Nor are Mr. Morrison's scenic effects as good. They have, many of them, no apparent function in the development of the play. Why should the mound of flowers—or Marguerite's brooch either, for that matter—flash with fire? Why should Mephisto, several times in every act, rage alone on the stage to the accompaniment of much thunder? One misses what Irving does give, the perfect composition and unity of every picture.

This "Faust" loses in every departure it takes from the original. Each of these puts it so much nearer to the miracle plays of the middle ages, where live devils roared for souls and real jaws of hell snapped greedily.

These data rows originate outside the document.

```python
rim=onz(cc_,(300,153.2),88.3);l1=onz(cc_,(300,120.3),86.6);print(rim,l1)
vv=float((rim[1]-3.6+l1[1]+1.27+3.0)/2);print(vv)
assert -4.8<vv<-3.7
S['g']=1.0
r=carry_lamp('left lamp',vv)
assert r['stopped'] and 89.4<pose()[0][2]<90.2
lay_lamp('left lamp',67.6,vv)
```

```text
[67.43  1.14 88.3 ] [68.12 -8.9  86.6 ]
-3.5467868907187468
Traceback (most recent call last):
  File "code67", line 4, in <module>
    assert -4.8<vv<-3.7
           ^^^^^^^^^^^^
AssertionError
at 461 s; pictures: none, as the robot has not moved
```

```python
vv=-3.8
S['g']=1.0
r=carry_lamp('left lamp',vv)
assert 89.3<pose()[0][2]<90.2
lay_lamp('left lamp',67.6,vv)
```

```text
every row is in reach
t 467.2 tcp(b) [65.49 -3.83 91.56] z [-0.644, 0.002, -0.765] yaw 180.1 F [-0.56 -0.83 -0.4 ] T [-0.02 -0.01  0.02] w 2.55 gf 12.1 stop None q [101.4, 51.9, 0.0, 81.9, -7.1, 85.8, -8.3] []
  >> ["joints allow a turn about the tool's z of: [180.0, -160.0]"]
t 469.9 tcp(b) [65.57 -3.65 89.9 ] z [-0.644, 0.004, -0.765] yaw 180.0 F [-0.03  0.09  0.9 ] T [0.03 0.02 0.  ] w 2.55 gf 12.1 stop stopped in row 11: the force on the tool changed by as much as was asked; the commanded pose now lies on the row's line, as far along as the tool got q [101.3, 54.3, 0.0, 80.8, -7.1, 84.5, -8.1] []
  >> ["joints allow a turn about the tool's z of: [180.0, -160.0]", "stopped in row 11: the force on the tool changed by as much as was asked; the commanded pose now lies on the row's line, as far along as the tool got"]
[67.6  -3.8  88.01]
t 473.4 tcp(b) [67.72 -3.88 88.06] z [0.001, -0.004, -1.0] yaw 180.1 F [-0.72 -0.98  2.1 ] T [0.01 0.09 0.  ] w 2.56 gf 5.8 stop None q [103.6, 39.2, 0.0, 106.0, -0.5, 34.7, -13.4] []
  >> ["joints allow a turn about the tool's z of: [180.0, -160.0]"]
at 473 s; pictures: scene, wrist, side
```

This "Faust" is a good, pleasing attractive play and Mephisto is really a very frightful devil, but neither quite satisfies some standards of art. This play compares with Mr. Irving's "Faust" much as a very good chromo does with a pretty good oil painting of a scene too grand to be adequately pictured. The colors are much brighter, it may be, but something is lost and that something is — some people think — the most valuable part of the whole.

"A Trip to Chinatown."

One of the successful dramatic events of the season will no doubt be the coming of Hoyt's "A Trip to Chinatown," under the management of Frank McKee , to the Lansing theatre Friday night, January 19. This is the same farce comedy that broke all records with 656 consecutive performances at Hoyt's Madison Square theatre, New York. It comes to this city with the original cast, one carload of scenery, all properties, mechanical effects and accessories complete.

Corrinne.

The lyric event of the Lansing theatre will be the appearance of Corrinne and the Kimball Opera Company Monday and Tuesday, January 22 and 23, presenting "Hendrick Hudson" with a company of sixty people and a carload of special accessories.